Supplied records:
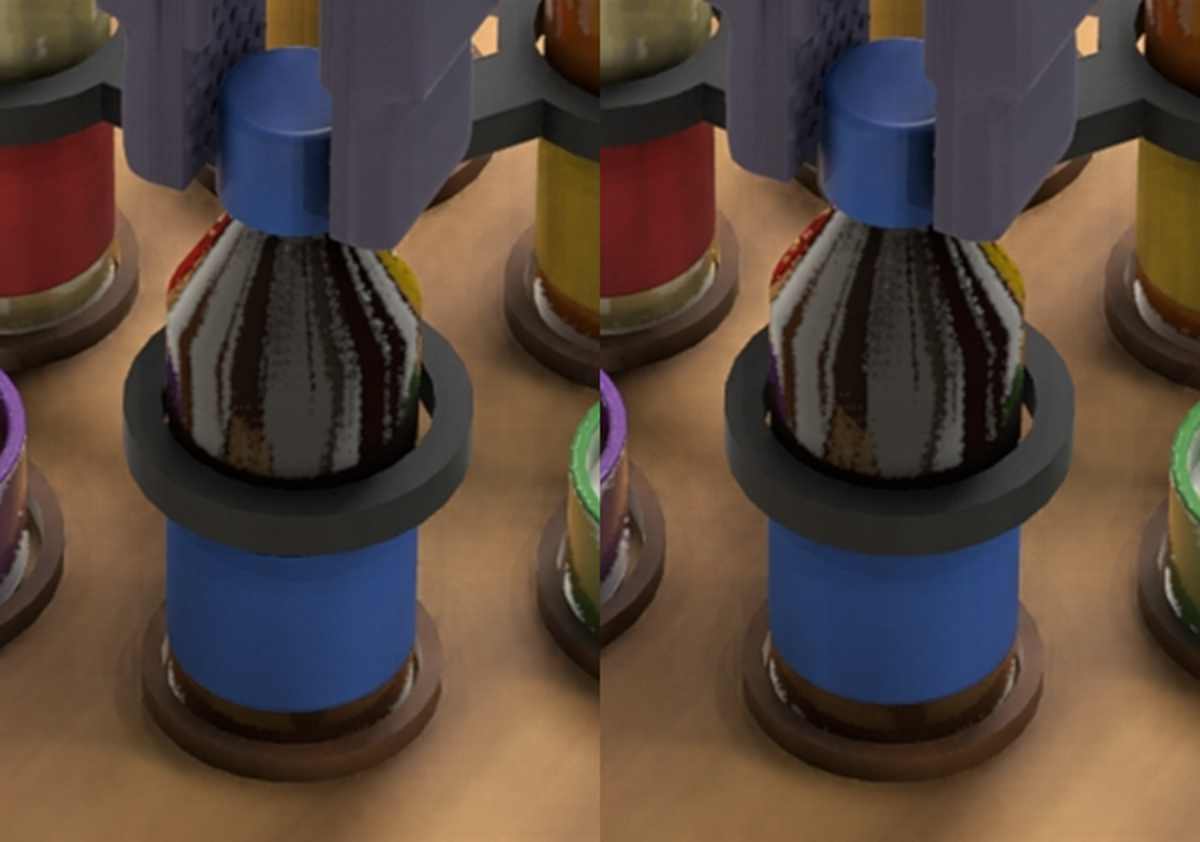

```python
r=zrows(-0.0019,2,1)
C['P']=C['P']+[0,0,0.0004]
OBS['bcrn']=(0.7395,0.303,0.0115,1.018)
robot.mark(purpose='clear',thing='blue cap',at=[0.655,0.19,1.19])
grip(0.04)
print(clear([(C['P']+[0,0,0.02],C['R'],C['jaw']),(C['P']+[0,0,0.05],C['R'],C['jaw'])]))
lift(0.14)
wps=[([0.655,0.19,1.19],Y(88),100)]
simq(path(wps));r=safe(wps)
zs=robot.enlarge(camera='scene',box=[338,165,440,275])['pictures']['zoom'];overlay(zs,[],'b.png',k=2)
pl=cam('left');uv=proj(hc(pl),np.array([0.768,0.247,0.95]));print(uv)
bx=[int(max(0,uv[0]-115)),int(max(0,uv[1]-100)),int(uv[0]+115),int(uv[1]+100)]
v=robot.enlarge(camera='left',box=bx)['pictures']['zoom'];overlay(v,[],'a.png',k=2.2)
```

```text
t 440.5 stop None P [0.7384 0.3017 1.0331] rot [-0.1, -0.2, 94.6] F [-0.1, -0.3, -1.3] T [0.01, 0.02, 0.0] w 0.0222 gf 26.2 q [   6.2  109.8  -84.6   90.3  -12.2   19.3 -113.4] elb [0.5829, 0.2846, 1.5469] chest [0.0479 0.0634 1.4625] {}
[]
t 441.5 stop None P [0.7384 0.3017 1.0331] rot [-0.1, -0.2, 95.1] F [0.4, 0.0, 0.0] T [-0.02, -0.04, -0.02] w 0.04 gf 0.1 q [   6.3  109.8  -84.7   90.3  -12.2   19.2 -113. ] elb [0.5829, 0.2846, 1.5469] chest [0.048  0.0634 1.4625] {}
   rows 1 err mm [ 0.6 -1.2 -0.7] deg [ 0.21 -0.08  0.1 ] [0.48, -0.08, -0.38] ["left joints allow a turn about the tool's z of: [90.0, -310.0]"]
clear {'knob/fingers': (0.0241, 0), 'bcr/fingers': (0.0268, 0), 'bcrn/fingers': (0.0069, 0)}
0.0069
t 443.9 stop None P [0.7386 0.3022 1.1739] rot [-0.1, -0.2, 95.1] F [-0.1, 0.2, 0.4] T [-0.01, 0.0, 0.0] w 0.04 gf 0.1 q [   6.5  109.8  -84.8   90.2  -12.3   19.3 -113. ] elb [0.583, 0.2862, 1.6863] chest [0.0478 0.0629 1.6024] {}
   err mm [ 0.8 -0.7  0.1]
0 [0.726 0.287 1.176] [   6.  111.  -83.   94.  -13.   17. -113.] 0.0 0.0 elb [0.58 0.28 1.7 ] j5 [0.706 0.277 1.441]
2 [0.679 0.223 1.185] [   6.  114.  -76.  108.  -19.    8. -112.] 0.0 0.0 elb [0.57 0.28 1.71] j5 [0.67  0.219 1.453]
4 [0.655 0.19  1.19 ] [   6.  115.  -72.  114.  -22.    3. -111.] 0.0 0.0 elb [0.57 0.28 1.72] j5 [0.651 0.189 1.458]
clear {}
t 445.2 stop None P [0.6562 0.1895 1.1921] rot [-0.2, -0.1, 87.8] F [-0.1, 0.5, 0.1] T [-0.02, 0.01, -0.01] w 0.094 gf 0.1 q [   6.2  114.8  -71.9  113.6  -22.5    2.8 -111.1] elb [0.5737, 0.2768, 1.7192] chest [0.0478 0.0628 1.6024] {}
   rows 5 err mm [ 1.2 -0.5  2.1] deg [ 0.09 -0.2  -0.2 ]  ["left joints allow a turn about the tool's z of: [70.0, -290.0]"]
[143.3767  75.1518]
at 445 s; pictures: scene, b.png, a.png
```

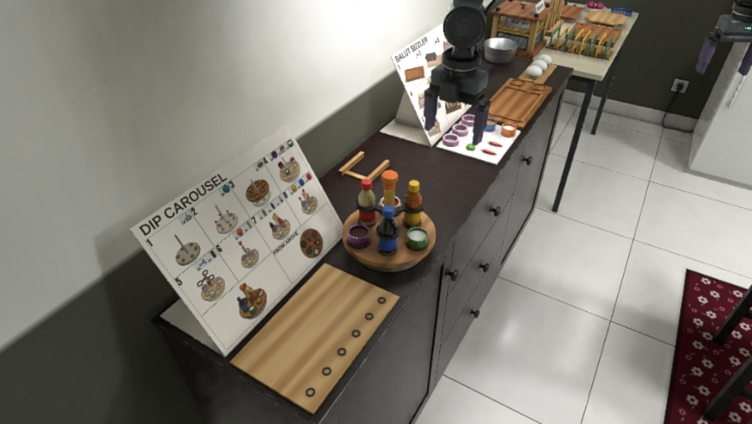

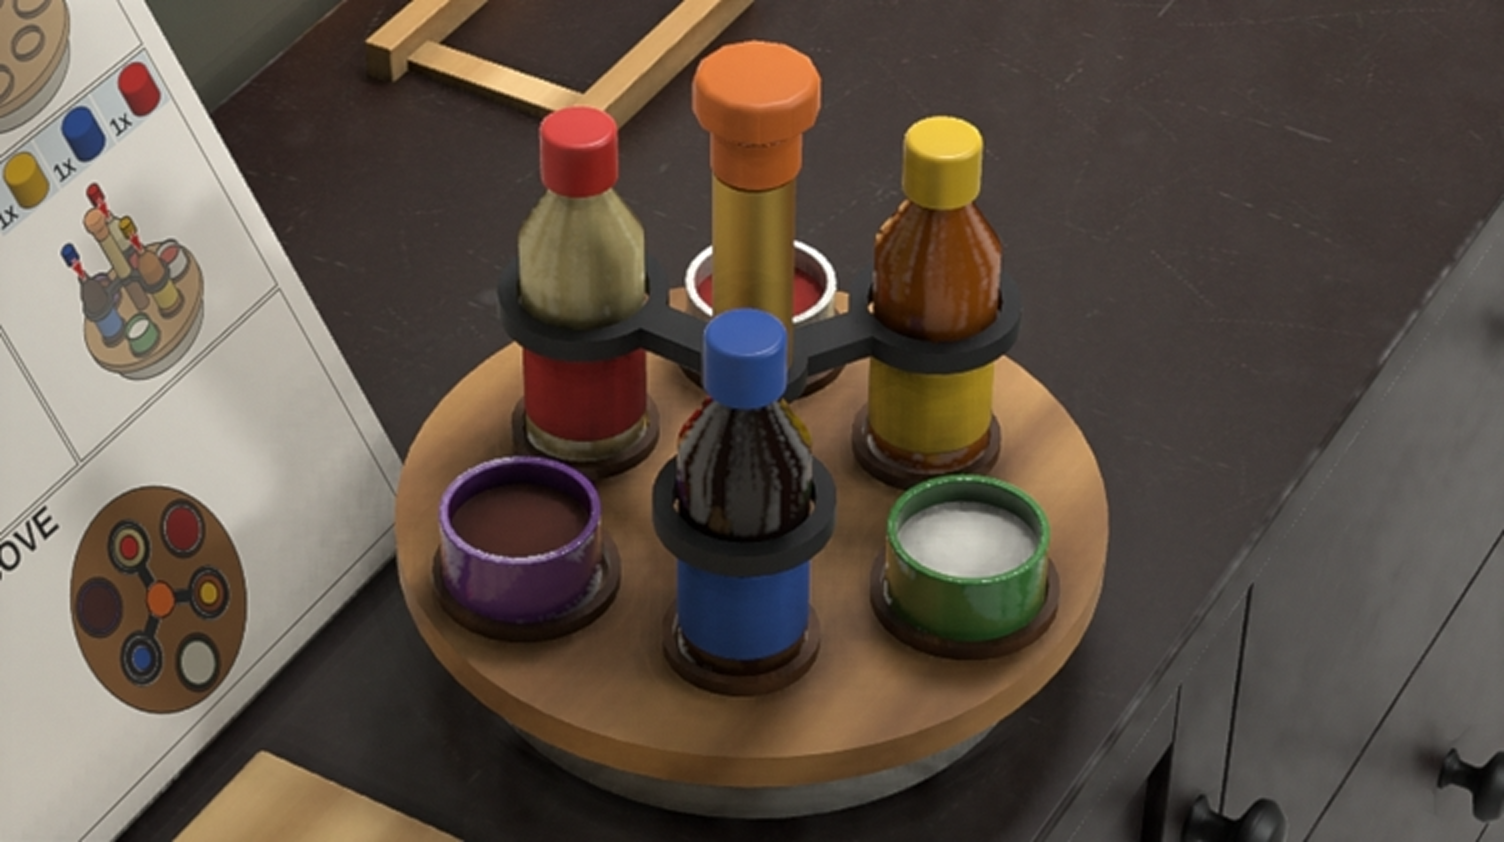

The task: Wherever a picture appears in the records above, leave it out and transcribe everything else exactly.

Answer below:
```python
r=zrows(-0.0019,2,1)
C['P']=C['P']+[0,0,0.0004]
OBS['bcrn']=(0.7395,0.303,0.0115,1.018)
robot.mark(purpose='clear',thing='blue cap',at=[0.655,0.19,1.19])
grip(0.04)
print(clear([(C['P']+[0,0,0.02],C['R'],C['jaw']),(C['P']+[0,0,0.05],C['R'],C['jaw'])]))
lift(0.14)
wps=[([0.655,0.19,1.19],Y(88),100)]
simq(path(wps));r=safe(wps)
zs=robot.enlarge(camera='scene',box=[338,165,440,275])['pictures']['zoom'];overlay(zs,[],'b.png',k=2)
pl=cam('left');uv=proj(hc(pl),np.array([0.768,0.247,0.95]));print(uv)
bx=[int(max(0,uv[0]-115)),int(max(0,uv[1]-100)),int(uv[0]+115),int(uv[1]+100)]
v=robot.enlarge(camera='left',box=bx)['pictures']['zoom'];overlay(v,[],'a.png',k=2.2)
```

```text
t 440.5 stop None P [0.7384 0.3017 1.0331] rot [-0.1, -0.2, 94.6] F [-0.1, -0.3, -1.3] T [0.01, 0.02, 0.0] w 0.0222 gf 26.2 q [   6.2  109.8  -84.6   90.3  -12.2   19.3 -113.4] elb [0.5829, 0.2846, 1.5469] chest [0.0479 0.0634 1.4625] {}
[]
t 441.5 stop None P [0.7384 0.3017 1.0331] rot [-0.1, -0.2, 95.1] F [0.4, 0.0, 0.0] T [-0.02, -0.04, -0.02] w 0.04 gf 0.1 q [   6.3  109.8  -84.7   90.3  -12.2   19.2 -113. ] elb [0.5829, 0.2846, 1.5469] chest [0.048  0.0634 1.4625] {}
   rows 1 err mm [ 0.6 -1.2 -0.7] deg [ 0.21 -0.08  0.1 ] [0.48, -0.08, -0.38] ["left joints allow a turn about the tool's z of: [90.0, -310.0]"]
clear {'knob/fingers': (0.0241, 0), 'bcr/fingers': (0.0268, 0), 'bcrn/fingers': (0.0069, 0)}
0.0069
t 443.9 stop None P [0.7386 0.3022 1.1739] rot [-0.1, -0.2, 95.1] F [-0.1, 0.2, 0.4] T [-0.01, 0.0, 0.0] w 0.04 gf 0.1 q [   6.5  109.8  -84.8   90.2  -12.3   19.3 -113. ] elb [0.583, 0.2862, 1.6863] chest [0.0478 0.0629 1.6024] {}
   err mm [ 0.8 -0.7  0.1]
0 [0.726 0.287 1.176] [   6.  111.  -83.   94.  -13.   17. -113.] 0.0 0.0 elb [0.58 0.28 1.7 ] j5 [0.706 0.277 1.441]
2 [0.679 0.223 1.185] [   6.  114.  -76.  108.  -19.    8. -112.] 0.0 0.0 elb [0.57 0.28 1.71] j5 [0.67  0.219 1.453]
4 [0.655 0.19  1.19 ] [   6.  115.  -72.  114.  -22.    3. -111.] 0.0 0.0 elb [0.57 0.28 1.72] j5 [0.651 0.189 1.458]
clear {}
t 445.2 stop None P [0.6562 0.1895 1.1921] rot [-0.2, -0.1, 87.8] F [-0.1, 0.5, 0.1] T [-0.02, 0.01, -0.01] w 0.094 gf 0.1 q [   6.2  114.8  -71.9  113.6  -22.5    2.8 -111.1] elb [0.5737, 0.2768, 1.7192] chest [0.0478 0.0628 1.6024] {}
   rows 5 err mm [ 1.2 -0.5  2.1] deg [ 0.09 -0.2  -0.2 ]  ["left joints allow a turn about the tool's z of: [70.0, -290.0]"]
[143.3767  75.1518]
at 445 s; pictures: scene, b.png, a.png
```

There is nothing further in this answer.